I’m so busy. You’re so busy. We’re all so busy. We’re so busy that we can’t possibly fit one more thing into our schedules, or one more relationship into our lives. That’s life in North America, or perhaps just life in the twenty-first century. In an article in the New York Times, Tim Kreider says that we all have a stock response: “That’s a good problem to have,” or “Better than the opposite.” It may be a stock response, but it’s not a particularly good one.
I’ve noticed something in my own life that I find both interesting and disturbing. It’s this: People keep telling me how busy I am. People assume it. It might be because they just can’t imagine anyone being anything but busy. Or maybe it’s because I am giving off those busy vibes, somehow convincing people that I have way too much to do and way too little time to do it. I receive phone calls that say, “I know you’re so busy, and I’m sorry for taking more of your time.” I receive emails that say, “I’m so sorry for asking you this.” I even feel like I need to look and act busy since otherwise people may start to think I’m lazy. Are those the only options we’ve got: busy or lazy?
Here’s the thing: I don’t consider myself busy. When I speak at an event and do a question and answer session, I am often asked something like this: “How do you do all that you do?” My answer is usually something along these lines: “I actually don’t do all that much and live at quite a relaxed pace. This is because I’ve been deliberate in eliminating everything but the few things I want to give attention to: Family, church (both as a member and a pastor), friends and writing. What you see me do is just about all I do!” And that’s it. There just isn’t a lot more to my life than that. If my life is pie-shaped, then each of these things gets a slice of the pie and there just isn’t much left over at the end. I am okay with that. I don’t need time for much else.
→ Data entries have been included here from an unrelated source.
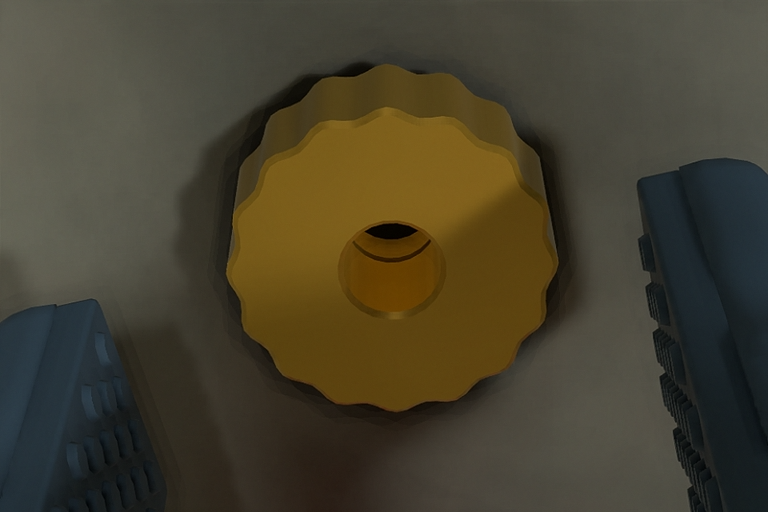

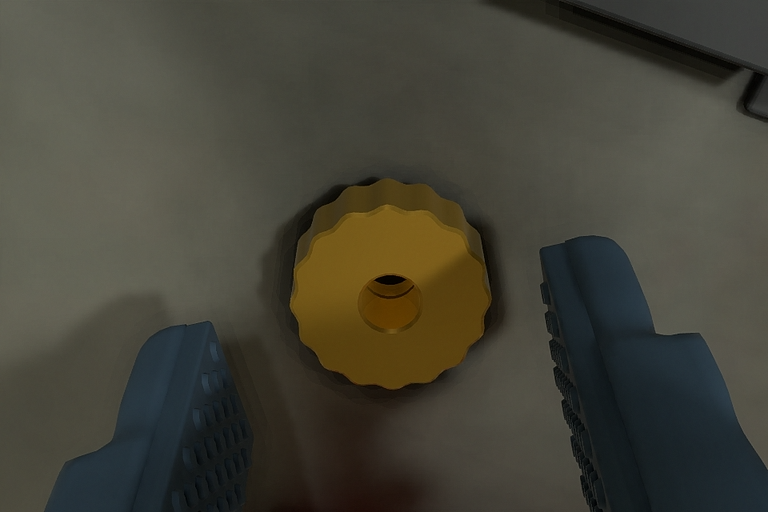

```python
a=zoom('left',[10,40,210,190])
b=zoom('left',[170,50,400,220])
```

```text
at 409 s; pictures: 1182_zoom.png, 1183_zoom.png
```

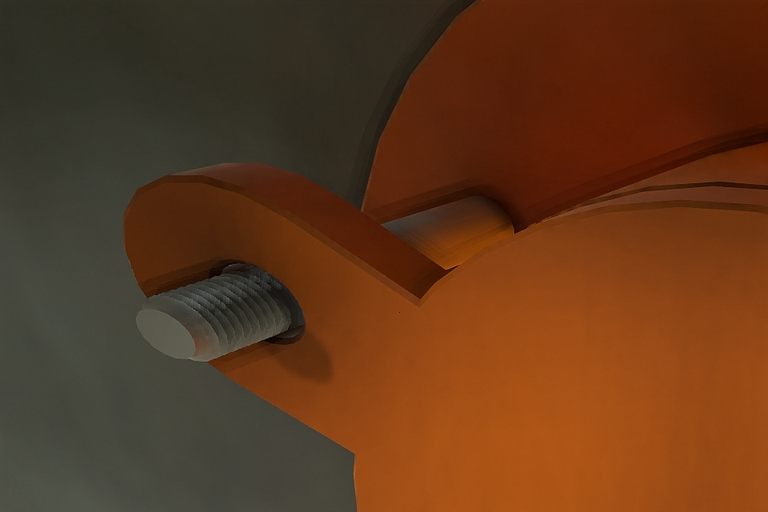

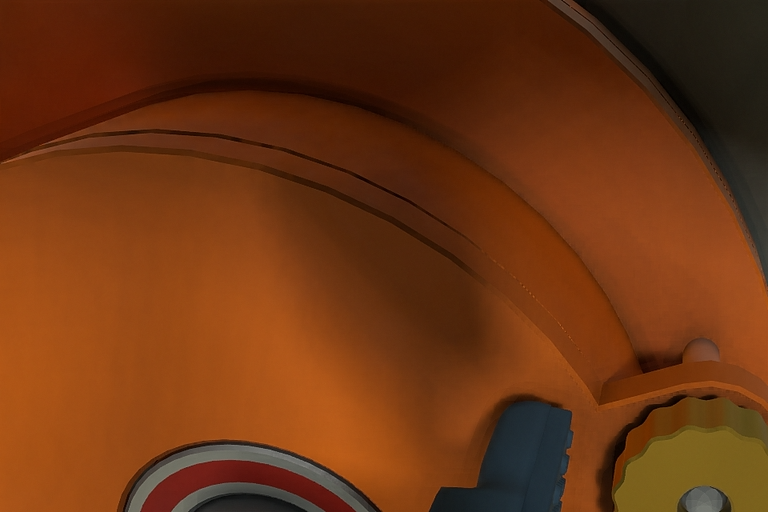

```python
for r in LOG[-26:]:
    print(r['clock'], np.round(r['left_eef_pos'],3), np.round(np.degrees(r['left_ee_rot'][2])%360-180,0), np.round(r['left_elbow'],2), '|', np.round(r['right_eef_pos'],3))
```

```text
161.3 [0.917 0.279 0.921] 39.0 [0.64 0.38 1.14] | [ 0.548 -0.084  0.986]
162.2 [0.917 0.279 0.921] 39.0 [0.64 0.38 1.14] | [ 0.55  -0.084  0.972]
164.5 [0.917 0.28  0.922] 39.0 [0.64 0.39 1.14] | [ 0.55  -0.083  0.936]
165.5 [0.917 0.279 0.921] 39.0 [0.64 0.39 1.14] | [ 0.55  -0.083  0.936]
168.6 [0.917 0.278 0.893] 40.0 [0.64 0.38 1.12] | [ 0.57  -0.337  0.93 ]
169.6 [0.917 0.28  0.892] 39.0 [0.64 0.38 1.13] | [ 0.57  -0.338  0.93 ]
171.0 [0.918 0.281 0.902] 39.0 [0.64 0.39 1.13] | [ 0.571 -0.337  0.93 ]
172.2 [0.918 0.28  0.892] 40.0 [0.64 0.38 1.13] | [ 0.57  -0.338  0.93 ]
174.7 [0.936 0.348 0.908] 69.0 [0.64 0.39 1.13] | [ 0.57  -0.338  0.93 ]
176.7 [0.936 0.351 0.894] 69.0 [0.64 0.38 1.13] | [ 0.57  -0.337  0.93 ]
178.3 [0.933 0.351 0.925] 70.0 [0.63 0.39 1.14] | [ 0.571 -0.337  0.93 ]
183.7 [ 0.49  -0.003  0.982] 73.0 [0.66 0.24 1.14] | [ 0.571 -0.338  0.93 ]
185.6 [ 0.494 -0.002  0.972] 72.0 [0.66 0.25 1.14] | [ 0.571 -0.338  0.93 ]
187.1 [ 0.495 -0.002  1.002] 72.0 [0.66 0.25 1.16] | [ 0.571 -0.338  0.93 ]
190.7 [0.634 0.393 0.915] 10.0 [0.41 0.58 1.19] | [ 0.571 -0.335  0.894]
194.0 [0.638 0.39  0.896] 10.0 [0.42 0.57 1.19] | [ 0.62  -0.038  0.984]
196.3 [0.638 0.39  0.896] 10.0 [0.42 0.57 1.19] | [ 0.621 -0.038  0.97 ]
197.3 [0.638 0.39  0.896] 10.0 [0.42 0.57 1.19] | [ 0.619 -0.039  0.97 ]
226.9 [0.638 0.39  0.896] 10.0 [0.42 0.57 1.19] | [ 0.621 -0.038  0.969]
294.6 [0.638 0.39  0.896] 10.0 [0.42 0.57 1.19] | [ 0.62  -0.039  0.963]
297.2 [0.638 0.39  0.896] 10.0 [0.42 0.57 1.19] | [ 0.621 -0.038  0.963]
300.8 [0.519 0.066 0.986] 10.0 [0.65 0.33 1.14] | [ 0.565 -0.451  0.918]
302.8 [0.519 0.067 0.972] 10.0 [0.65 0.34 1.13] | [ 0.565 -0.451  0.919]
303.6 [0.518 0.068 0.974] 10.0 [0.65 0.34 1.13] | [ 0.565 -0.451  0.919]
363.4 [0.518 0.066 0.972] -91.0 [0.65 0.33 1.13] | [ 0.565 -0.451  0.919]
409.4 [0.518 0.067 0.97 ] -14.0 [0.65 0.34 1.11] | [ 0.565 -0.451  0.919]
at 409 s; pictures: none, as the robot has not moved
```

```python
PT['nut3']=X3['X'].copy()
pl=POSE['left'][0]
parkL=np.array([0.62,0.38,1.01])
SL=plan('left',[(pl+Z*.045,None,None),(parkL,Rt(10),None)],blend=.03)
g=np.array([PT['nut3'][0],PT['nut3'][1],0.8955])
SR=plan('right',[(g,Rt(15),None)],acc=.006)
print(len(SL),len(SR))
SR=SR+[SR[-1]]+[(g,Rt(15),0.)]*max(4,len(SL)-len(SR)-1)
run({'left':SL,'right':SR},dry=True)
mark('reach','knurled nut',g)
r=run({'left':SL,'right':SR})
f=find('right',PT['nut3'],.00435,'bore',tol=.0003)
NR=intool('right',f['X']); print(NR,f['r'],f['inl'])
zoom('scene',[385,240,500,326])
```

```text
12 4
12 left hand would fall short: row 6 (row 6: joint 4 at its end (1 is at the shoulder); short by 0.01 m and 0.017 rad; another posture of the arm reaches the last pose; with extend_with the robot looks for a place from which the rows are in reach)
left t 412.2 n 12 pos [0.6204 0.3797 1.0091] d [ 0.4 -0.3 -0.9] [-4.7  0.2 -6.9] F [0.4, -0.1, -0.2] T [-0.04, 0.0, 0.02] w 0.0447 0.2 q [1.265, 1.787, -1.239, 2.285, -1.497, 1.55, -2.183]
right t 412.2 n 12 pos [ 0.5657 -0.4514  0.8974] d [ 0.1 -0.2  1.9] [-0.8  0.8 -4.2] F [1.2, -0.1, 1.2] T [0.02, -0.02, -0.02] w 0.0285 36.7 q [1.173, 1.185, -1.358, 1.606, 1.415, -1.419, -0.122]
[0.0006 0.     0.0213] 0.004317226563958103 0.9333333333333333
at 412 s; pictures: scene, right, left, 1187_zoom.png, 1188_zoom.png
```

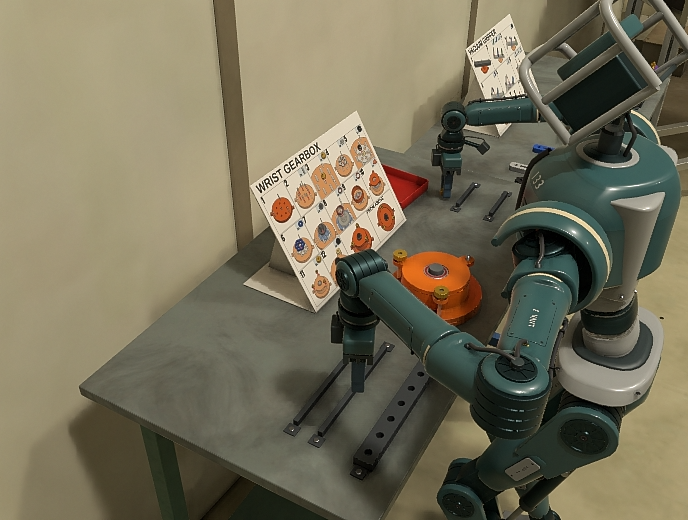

This is not to say that I go through life free from all anxiety and without the stress of approaching deadlines. Neither does it mean that I spend my days surfing the web and chatting mindlessly on the phone. Not at all. I do my best to work hard in the times that I’ve set aside to work. I even measure my use of time every now and again to see where I am using time well and where I am frittering it away. I do my best to be fully present with my family in those times that I’ve dedicated to them. The same is true of friends and neighbors. I block off time to write and try to fill that time with as many words and as many ideas as possible. This is the ideal, though it is so difficult to maintain. One thing constantly wants to intrude on the other, so work times infringes upon family time and writing time falls into devotional time. But when I’m at my best, life is structured and life just isn’t busy.
Kreider makes an interesting point:
Notice it isn’t generally people pulling back-to-back shifts in the I.C.U. or commuting by bus to three minimum-wage jobs who tell you how busy they are; what those people are is not busy but tired. Exhausted. Dead on their feet. It’s almost always people whose lamented busyness is purely self-imposed: work and obligations they’ve taken on voluntarily, classes and activities they’ve “encouraged” their kids to participate in. They’re busy because of their own ambition or drive or anxiety, because they’re addicted to busyness and dread what they might have to face in its absence.
There are spiritual dimensions to busyness. There are spiritual consequences. Kreider says, “Busyness serves as a kind of existential reassurance, a hedge against emptiness; obviously your life cannot possibly be silly or trivial or meaningless if you are so busy, completely booked, in demand every hour of the day.” There is truth in this. We can feel reassured by busyness and strangely comforted by it, even as it saps us of all strength and keeps us from feeling as if we are succeeding at even one of our responsibilities.
There is a cost to busyness, but there is a more subtle cost to being perceived as busy. When people believe that I’m busy, they also believe that I am unapproachable. This is what has disturbed me the most. People at church may want or need some of my time and attention, but because they perceive me as being so busy, they may be afraid or embarrassed to ask for it. My kids may want some of my time but believe that dad is too busy for them. This is what disturbs me most, that my busyness, or the perception of busyness, makes me less effective in the areas in which I want to do well. That cost is too high to tolerate. So let me say it again, primarily to reassure myself: I’m not busy. I have all the time I need to accomplish the things the Lord has called me to.